The camera has a squashed perspective when you zoom in.  Like me!!

How is a rain boot like a writing pen?


I think the Marc Jacobs rain boots are like the Elsa Peretti pen and I’ll bet the sales people hate them.  Here’s why.  When I worked as a Christmas temp at Tiffany’s they put me behind the Elsa Peretti counter, the most popular counter in the store, probably because her jewelry was reasonably affordable.  One of her most affordable items was her pen and the year I worked there she came out with a non-silver version that had a beautiful gun metal finish. I don’t remember what it cost, but it was a steal.  

For the entire Christmas season we sold that pen non-stop. With it, anyone could afford to give someone a present from Tiffany’s and the thing was genuinely beautiful.  The line of people to buy it was never-ending. All day long we wrote up that pen.   Pen after pen after pen, hour after hour. We hated it.

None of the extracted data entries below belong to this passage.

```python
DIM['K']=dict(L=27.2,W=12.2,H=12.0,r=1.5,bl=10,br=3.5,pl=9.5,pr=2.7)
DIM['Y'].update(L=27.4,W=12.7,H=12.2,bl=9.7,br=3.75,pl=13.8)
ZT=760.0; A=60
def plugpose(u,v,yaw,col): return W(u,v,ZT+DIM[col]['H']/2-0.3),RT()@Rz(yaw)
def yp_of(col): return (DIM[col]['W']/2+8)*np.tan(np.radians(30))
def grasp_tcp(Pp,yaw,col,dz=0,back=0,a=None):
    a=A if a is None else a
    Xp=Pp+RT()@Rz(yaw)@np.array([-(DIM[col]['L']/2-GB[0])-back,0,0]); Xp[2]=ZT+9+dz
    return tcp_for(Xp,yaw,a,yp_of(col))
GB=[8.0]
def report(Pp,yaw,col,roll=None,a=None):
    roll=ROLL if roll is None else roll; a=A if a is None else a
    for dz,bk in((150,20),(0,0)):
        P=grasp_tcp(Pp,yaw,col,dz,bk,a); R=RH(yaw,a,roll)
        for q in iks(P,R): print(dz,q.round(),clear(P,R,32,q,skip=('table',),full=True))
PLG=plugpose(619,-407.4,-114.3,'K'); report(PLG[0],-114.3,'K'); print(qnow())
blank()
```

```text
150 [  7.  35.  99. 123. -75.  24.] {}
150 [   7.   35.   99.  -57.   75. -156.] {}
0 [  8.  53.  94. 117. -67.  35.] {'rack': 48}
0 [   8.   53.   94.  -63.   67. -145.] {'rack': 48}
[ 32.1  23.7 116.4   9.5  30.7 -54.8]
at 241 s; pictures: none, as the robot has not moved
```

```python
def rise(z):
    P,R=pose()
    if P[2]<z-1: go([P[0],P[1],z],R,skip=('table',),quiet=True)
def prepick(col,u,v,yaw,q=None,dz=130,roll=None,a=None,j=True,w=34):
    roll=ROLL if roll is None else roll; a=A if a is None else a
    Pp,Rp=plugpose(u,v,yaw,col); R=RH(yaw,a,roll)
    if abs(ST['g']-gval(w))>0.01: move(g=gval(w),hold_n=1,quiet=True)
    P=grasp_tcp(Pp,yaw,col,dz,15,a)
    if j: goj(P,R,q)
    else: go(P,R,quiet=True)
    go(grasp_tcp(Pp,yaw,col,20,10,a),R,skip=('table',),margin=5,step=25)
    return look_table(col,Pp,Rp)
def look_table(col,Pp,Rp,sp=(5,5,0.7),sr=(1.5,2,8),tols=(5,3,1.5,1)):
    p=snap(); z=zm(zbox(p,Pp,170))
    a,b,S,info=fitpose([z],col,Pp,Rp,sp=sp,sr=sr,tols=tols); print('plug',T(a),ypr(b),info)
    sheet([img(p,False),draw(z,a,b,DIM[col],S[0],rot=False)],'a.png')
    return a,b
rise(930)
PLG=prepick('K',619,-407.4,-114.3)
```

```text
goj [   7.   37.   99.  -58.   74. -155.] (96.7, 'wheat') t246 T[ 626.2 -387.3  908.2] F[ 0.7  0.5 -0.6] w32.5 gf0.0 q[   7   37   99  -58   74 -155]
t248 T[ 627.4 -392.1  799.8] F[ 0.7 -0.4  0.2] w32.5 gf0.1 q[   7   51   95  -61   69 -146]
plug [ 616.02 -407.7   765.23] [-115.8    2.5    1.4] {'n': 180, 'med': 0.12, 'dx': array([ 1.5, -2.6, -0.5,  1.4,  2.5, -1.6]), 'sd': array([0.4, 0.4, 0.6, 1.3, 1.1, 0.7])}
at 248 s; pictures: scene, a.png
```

Now, there are something like three Marc Jacobs stores on Bleecker Street. Maybe there’s even ten of them. But there’s one that’s always crowded, and that’s because it carries some reasonable priced items. And of all their reasonably priced items, the most affordable one seems to be their rain boot.  Even better, like the pen, it’s not only affordable it’s something you might actually want.  They’re cute and colorful. Anyone can have something by Marc Jacobs.  So I know that inside that store are sales people who are writing up boot after boot after boot, hour after hour.

And now Marc Jacobs is featuring them in not one, but two windows.  I took the shot above in the window they were working on.  This one, with the Christmas duck (??) is already complete.

Somewhere there’s a group of Marc Jacobs sales people huddled together and crying.